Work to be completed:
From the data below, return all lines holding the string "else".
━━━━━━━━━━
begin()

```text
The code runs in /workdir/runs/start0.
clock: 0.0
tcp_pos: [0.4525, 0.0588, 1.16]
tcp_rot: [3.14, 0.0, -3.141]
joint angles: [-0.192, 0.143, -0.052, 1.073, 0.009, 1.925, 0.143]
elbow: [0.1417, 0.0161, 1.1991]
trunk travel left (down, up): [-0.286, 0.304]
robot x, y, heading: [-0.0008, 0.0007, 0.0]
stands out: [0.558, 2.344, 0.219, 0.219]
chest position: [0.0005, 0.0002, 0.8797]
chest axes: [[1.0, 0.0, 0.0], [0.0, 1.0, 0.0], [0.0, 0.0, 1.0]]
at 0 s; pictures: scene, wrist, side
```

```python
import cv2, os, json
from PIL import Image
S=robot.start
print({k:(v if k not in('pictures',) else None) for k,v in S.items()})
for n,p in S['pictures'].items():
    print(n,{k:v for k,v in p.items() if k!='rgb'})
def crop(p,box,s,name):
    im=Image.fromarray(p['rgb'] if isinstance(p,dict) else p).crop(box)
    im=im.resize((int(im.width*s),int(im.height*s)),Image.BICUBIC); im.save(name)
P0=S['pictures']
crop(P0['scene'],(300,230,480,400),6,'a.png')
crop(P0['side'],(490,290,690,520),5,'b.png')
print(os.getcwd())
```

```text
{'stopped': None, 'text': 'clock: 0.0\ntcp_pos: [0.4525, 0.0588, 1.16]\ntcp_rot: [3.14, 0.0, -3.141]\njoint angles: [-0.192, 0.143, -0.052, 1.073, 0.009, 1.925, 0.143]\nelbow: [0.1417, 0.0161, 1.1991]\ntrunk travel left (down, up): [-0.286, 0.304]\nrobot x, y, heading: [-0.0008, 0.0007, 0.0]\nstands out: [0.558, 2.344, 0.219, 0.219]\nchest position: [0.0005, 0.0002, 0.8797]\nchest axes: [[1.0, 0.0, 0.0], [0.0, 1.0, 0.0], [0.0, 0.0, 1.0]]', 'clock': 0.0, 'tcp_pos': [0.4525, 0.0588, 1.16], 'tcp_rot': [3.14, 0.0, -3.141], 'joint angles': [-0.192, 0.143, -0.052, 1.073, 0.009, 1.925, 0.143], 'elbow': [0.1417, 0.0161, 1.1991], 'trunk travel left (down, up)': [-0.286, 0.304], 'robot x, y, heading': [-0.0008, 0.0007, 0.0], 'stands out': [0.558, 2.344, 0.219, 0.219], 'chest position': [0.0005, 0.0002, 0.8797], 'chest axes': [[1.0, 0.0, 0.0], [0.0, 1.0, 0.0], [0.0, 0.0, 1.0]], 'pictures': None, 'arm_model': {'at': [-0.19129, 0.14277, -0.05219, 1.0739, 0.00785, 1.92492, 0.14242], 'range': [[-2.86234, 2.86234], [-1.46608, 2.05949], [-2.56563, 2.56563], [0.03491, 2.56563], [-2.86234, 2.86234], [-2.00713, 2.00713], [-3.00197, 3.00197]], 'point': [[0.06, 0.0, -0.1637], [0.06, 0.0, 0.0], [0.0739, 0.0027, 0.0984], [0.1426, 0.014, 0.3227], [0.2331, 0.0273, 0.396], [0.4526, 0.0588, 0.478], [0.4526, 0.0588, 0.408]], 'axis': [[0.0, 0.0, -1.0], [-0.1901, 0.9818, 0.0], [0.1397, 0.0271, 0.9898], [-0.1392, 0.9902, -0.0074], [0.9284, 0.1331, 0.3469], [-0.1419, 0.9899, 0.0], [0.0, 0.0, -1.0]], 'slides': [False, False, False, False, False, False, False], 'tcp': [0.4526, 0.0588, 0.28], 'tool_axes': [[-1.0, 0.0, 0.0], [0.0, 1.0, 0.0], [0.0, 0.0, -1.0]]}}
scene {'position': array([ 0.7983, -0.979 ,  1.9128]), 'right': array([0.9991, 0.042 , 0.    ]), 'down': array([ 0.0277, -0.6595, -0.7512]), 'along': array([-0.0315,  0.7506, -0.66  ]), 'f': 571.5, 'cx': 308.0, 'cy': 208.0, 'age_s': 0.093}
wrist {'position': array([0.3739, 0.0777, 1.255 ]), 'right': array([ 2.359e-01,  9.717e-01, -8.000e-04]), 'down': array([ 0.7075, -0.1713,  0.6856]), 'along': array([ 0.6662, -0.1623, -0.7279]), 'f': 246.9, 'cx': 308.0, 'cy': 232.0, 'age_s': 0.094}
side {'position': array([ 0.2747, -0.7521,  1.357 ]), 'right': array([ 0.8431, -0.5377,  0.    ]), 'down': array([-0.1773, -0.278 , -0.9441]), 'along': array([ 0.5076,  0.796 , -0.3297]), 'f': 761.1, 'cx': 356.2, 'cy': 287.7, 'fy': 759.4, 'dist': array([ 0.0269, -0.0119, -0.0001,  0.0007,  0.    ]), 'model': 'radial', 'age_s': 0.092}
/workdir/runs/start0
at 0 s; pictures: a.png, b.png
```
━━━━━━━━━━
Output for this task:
print({k:(v if k not in('pictures',) else None) for k,v in S.items()})
    im=Image.fromarray(p['rgb'] if isinstance(p,dict) else p).crop(box)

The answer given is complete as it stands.